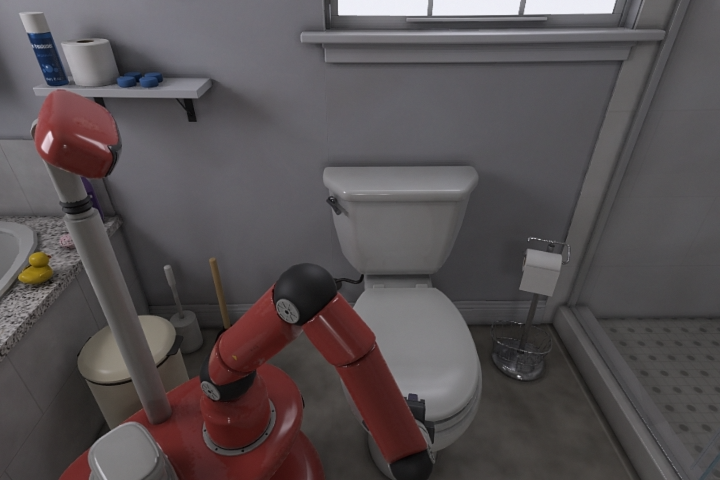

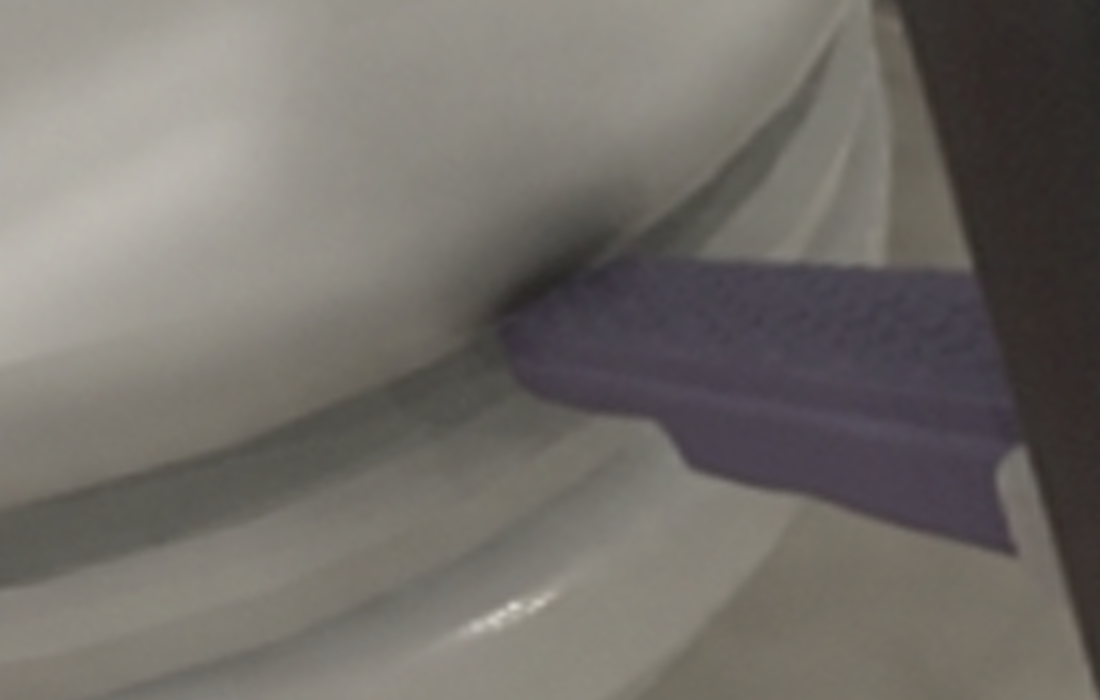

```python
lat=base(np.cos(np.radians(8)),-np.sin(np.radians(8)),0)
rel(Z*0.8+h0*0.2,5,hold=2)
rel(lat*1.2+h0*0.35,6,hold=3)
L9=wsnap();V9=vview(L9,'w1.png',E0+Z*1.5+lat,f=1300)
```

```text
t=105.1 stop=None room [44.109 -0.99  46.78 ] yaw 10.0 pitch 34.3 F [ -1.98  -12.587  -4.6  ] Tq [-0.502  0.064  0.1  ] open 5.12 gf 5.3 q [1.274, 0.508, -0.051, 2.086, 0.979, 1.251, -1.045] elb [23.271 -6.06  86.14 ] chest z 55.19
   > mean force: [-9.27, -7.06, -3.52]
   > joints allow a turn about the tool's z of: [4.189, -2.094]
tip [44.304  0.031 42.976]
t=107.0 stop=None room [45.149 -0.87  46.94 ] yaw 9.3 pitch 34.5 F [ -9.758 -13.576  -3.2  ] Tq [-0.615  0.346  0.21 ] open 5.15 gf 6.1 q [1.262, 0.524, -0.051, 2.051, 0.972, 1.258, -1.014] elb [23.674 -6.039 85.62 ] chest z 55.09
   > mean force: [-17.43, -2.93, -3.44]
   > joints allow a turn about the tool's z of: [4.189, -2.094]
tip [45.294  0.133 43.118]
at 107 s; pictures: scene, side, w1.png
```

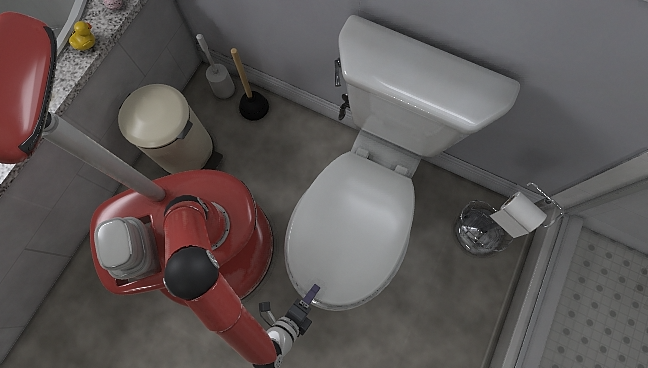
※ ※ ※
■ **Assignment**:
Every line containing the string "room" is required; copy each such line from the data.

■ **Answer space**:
t=105.1 stop=None room [44.109 -0.99  46.78 ] yaw 10.0 pitch 34.3 F [ -1.98  -12.587  -4.6  ] Tq [-0.502  0.064  0.1  ] open 5.12 gf 5.3 q [1.274, 0.508, -0.051, 2.086, 0.979, 1.251, -1.045] elb [23.271 -6.06  86.14 ] chest z 55.19
t=107.0 stop=None room [45.149 -0.87  46.94 ] yaw 9.3 pitch 34.5 F [ -9.758 -13.576  -3.2  ] Tq [-0.615  0.346  0.21 ] open 5.15 gf 6.1 q [1.262, 0.524, -0.051, 2.051, 0.972, 1.258, -1.014] elb [23.674 -6.039 85.62 ] chest z 55.09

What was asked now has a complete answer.